En ese escenario de solemnidad superficial surge Florencio Roselló, arzobispo de Pamplona y obispo de Tudela, quien comete una imprudencia poco frecuente en los tiempos actuales: pide coherencia. No se limita a que se hable de abusos como si fuera un mantra; reclama que el reconocimiento y la reparación no queden confinados al ámbito eclesial, y que la respuesta abarque “todo tipo de abusos sexuales”. No se trata de una mera figura retórica, sino de una enmienda a la gestión actual, que observa con lupa algunos casos y muestra miopía ante otros.
Además, Roselló recordó un hecho que distingue a quien trabaja de quien simplemente posa: fue el propio Arzobispado quien solicitó que las indemnizaciones percibidas por las víctimas quedaran exentas de tributación, y dicha exención fue aprobada por el Parlamento de Navarra en diciembre. Reparar no consiste en entregar un cheque y luego reclamar su modificación. Una indemnización no es un premio; es una compensación tardía por un daño irreparable. Sin embargo, no faltan quienes pretenden convertirla en un trámite más, con mordida incluida. Si esto no fuera trágico, resultaría un humor negro.
Lo llamativo es que el ruido mediático no se corresponde con la magnitud del fenómeno. Según datos citados a partir de la Fundación ANAR, la mayoría de los abusos se producen en el ámbito familiar y solo un 0,2% están relacionados con la Iglesia.
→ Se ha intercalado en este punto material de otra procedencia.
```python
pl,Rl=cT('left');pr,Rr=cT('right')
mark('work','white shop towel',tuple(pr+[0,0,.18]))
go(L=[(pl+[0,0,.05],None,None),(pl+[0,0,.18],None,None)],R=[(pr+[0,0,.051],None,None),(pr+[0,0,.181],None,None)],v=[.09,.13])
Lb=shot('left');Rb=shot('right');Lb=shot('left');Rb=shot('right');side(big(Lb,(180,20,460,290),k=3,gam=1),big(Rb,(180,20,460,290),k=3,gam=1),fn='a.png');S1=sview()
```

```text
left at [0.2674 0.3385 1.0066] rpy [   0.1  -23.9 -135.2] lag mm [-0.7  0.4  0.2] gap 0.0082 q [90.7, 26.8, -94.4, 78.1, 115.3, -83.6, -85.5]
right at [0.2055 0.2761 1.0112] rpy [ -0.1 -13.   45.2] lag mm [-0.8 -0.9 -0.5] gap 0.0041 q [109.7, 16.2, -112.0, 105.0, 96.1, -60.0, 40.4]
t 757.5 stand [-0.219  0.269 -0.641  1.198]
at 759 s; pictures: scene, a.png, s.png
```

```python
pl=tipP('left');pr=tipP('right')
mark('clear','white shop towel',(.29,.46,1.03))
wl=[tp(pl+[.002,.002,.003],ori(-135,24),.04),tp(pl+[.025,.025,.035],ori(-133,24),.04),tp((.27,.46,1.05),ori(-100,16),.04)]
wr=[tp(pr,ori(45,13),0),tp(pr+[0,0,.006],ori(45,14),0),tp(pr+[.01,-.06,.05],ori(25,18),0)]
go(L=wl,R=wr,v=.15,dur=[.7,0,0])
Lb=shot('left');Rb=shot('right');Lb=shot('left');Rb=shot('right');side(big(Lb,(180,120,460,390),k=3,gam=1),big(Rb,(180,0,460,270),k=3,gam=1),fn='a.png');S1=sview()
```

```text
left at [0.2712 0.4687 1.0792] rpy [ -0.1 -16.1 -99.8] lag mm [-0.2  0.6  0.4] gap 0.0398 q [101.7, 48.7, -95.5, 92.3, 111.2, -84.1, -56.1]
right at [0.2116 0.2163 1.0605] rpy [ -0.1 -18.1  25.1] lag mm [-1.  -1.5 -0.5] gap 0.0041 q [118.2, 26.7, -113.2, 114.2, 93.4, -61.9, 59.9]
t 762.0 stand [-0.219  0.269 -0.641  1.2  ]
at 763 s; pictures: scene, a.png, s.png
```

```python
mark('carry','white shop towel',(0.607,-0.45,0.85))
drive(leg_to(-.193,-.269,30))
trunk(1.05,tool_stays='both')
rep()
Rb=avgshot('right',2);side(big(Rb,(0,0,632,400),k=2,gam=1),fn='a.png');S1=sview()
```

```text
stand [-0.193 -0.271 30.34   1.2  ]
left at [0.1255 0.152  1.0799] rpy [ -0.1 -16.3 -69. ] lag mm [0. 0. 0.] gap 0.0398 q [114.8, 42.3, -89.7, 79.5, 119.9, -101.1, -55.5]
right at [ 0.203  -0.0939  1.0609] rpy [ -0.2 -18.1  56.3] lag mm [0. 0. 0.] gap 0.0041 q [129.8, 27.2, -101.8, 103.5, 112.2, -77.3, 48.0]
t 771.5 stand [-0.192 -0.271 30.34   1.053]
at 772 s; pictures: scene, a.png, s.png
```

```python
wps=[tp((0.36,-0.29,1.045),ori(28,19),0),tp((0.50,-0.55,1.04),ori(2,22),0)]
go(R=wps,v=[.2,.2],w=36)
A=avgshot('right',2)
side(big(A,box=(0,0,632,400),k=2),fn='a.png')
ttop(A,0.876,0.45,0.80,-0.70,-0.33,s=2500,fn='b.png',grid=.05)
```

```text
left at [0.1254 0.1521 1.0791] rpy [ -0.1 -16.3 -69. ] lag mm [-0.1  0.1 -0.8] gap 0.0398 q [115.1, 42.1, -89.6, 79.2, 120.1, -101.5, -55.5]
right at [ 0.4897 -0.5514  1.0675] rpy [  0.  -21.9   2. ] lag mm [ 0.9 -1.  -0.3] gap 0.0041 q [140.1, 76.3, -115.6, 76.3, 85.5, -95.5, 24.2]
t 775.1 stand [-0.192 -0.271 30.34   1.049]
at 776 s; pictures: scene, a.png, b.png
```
Dicho de otro modo: si se monta una cruzada pública con el 0,2%, ¿qué se está haciendo con el 99,8% restante? Porque ese 99,8% no es una nota al pie; es el grueso del problema. Ahí se encuentra la realidad y el horror, muchas veces lejos de los focos, amparados por el silencio y la proximidad del agresor.
Conviene llamar a las cosas por su nombre, sin caer en el insulto. A estas alturas, lo más probable es que el sanchismo no haya encontrado en los abusos una causa, sino un arma. Y como toda arma, se utiliza donde puede causar más daño político y se guarda cuando estorba. La Iglesia, por su peso simbólico y por el morbo asegurado, es un blanco perfecto: permite exhibir virtud, repartir carnés de pureza y mostrar superioridad moral desde la tribuna. Lo demás —lo incómodo, lo que exige trabajo silencioso y recursos, lo que obliga a mirar a la familia y al entorno cercano— queda relegado, aplazado o directamente ignorado.
Si el centro fueran las víctimas, el enfoque sería integral. Y lo integral, curiosamente, es lo que no aparece con la misma insistencia. Se habla mucho cuando el caso encaja en el guion y bastante menos cuando el guion obliga a entrar donde no hay enemigo ideológico reconocible, donde no sirve señalar a un adversario clásico. Ahí no hay épica fácil ni aplauso automático: hay servicios sociales, coordinación sanitaria, formación real de quienes trabajan con menores, protocolos en educación y ocio, canales de denuncia seguros, seguimiento y consecuencias para quien encubra. Trabajo serio. Y el trabajo serio no da titulares rápidos.
Por ello la exigencia de Roselló resulta incómoda: porque obliga a abandonar la indignación selectiva, que es una forma elegante de abandono. Su planteamiento impulsa lo único razonable: un pacto nacional contra los abusos sexuales, vengan de donde vengan, con prevención, detección, denuncia, investigación, protección y reparación auténticas. No una política sectorial, no un festival de comisiones, no una purga simbólica para alimentar el relato. Una estrategia completa, evaluable, que no dependa de qué institución convenga señalar esta semana.
También dentro de la Iglesia, el planteamiento de Roselló invita a una reflexión profunda y a un compromiso serio, alejados de gestos superficiales y de la instrumentalización política. Solo así se podrá avanzar en la protección de los más vulnerables y en la reparación digna de las víctimas.